Outer Richmond, Outer Sunset, Merced, then District 10, being Portola, Excelsior, Bayview. The more you go on the outskirts of the city, the better deal you get. We’re the only city in the world where it gets cheaper to live closer to the beach. 

Is there a bellwether for all this? 

If you want to know how San Francisco real estate is doing, look at the tech stocks. Two years ago, I had a guy in escrow, and Apple stock went down 10 percent — it was like a huge deal, and my guy backed out of the house. Sure enough, a week later, the stock kicked up to record highs, but he had already lost the house. 

Any changes in how the market works that you’ve noticed? 

List price versus sales price. The last eight years I’ve been doing this, the strategy was always to price your house super-low. You get like 20 offers and it sells 20 to 30 percent above list price. Right now, we’re starting to see people price the properties closer to the expected sales price. If something’s priced at $1.3 million, it will probably sell within 5 percent of $1.3 million, rather than them pricing it at $999K and having a feeding frenzy.

What do you think about all the predictions that San Francisco is over — and everybody’s going to Austin? 
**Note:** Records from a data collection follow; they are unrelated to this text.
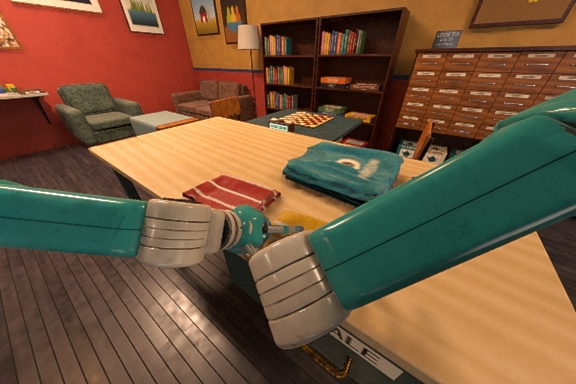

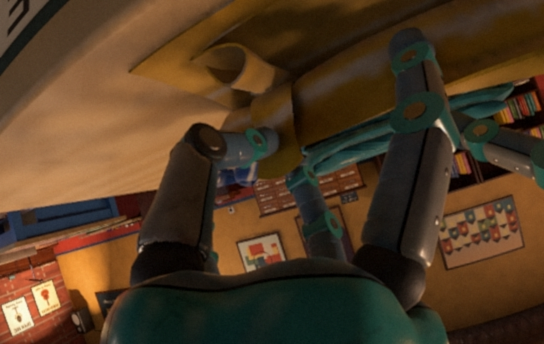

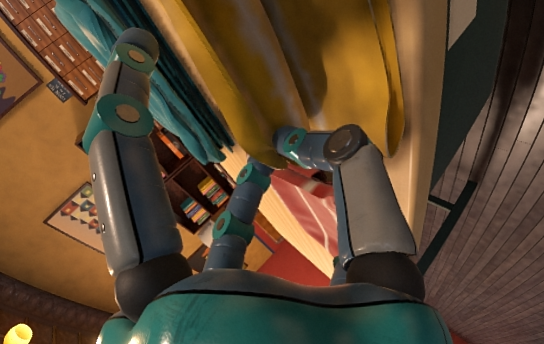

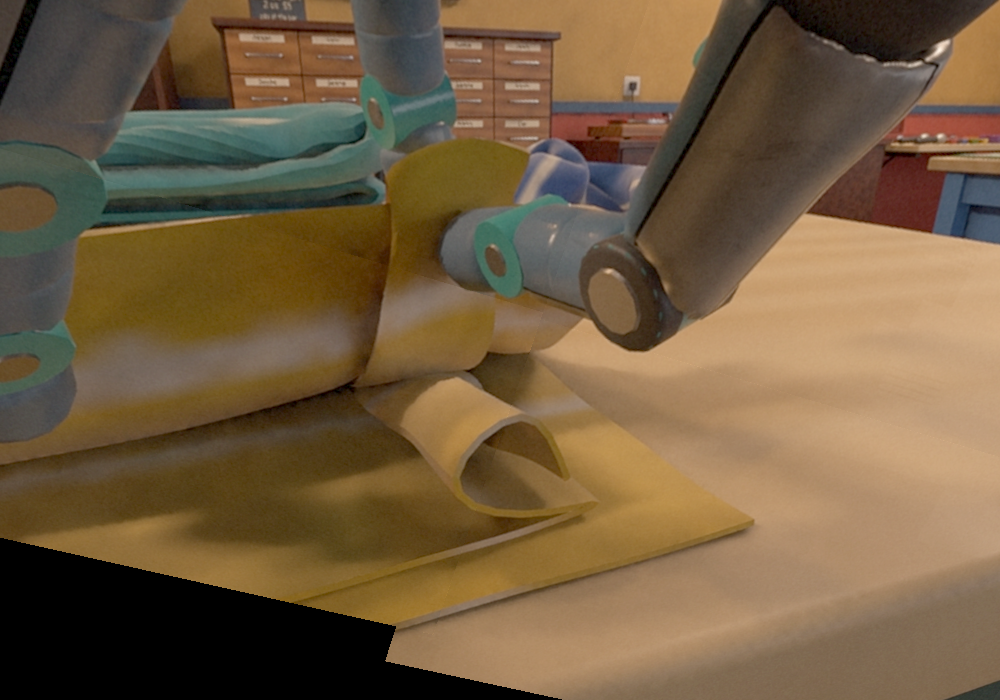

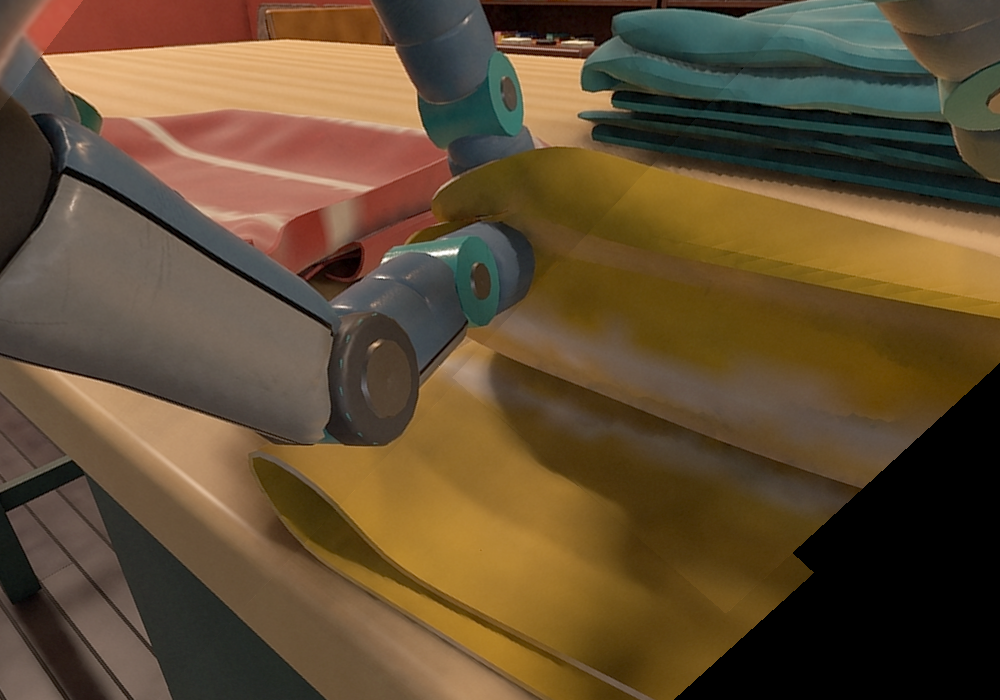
I put zero stock in those predictions. My family has been selling real estate here for almost 40 years. My dad always taught me: Any time you can afford to buy a piece of real estate here, you do it. I joke with my clients — if you’re planning to leave, give me a call, because I’ll buy all that real estate. There’s only so much space in San Francisco — there will basically be no more single family homes built in San Francisco. My family has never regretted buying. We’ve only regretted selling too early.